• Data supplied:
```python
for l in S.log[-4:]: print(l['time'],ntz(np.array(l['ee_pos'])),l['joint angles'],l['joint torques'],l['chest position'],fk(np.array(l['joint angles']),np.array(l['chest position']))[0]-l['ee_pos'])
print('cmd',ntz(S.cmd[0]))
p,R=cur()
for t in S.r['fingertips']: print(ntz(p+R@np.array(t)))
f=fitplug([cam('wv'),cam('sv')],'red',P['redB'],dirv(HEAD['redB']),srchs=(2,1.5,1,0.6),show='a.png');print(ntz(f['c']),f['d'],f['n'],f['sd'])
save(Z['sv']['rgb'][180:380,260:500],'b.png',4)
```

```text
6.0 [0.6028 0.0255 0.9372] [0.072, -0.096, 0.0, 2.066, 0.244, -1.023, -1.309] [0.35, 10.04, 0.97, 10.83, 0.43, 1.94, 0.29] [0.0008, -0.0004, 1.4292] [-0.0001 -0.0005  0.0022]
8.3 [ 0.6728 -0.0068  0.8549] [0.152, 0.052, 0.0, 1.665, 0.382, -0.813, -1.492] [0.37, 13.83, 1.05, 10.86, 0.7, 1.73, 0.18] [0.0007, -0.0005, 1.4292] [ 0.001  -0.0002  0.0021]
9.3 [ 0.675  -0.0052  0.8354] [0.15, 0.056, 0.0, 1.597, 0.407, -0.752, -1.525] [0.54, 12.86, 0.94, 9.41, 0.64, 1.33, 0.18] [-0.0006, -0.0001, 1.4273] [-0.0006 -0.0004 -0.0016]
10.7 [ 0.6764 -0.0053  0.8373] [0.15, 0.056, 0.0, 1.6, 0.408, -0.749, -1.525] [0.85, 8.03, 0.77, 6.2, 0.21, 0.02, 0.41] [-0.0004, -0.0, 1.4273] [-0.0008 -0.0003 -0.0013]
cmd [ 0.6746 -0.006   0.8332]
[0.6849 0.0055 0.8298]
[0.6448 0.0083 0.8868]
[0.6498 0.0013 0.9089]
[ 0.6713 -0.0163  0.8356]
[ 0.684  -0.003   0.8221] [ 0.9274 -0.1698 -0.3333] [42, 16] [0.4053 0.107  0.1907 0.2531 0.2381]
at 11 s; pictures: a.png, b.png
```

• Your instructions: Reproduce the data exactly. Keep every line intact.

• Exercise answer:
```python
for l in S.log[-4:]: print(l['time'],ntz(np.array(l['ee_pos'])),l['joint angles'],l['joint torques'],l['chest position'],fk(np.array(l['joint angles']),np.array(l['chest position']))[0]-l['ee_pos'])
print('cmd',ntz(S.cmd[0]))
p,R=cur()
for t in S.r['fingertips']: print(ntz(p+R@np.array(t)))
f=fitplug([cam('wv'),cam('sv')],'red',P['redB'],dirv(HEAD['redB']),srchs=(2,1.5,1,0.6),show='a.png');print(ntz(f['c']),f['d'],f['n'],f['sd'])
save(Z['sv']['rgb'][180:380,260:500],'b.png',4)
```

```text
6.0 [0.6028 0.0255 0.9372] [0.072, -0.096, 0.0, 2.066, 0.244, -1.023, -1.309] [0.35, 10.04, 0.97, 10.83, 0.43, 1.94, 0.29] [0.0008, -0.0004, 1.4292] [-0.0001 -0.0005  0.0022]
8.3 [ 0.6728 -0.0068  0.8549] [0.152, 0.052, 0.0, 1.665, 0.382, -0.813, -1.492] [0.37, 13.83, 1.05, 10.86, 0.7, 1.73, 0.18] [0.0007, -0.0005, 1.4292] [ 0.001  -0.0002  0.0021]
9.3 [ 0.675  -0.0052  0.8354] [0.15, 0.056, 0.0, 1.597, 0.407, -0.752, -1.525] [0.54, 12.86, 0.94, 9.41, 0.64, 1.33, 0.18] [-0.0006, -0.0001, 1.4273] [-0.0006 -0.0004 -0.0016]
10.7 [ 0.6764 -0.0053  0.8373] [0.15, 0.056, 0.0, 1.6, 0.408, -0.749, -1.525] [0.85, 8.03, 0.77, 6.2, 0.21, 0.02, 0.41] [-0.0004, -0.0, 1.4273] [-0.0008 -0.0003 -0.0013]
cmd [ 0.6746 -0.006   0.8332]
[0.6849 0.0055 0.8298]
[0.6448 0.0083 0.8868]
[0.6498 0.0013 0.9089]
[ 0.6713 -0.0163  0.8356]
[ 0.684  -0.003   0.8221] [ 0.9274 -0.1698 -0.3333] [42, 16] [0.4053 0.107  0.1907 0.2531 0.2381]
at 11 s; pictures: a.png, b.png
```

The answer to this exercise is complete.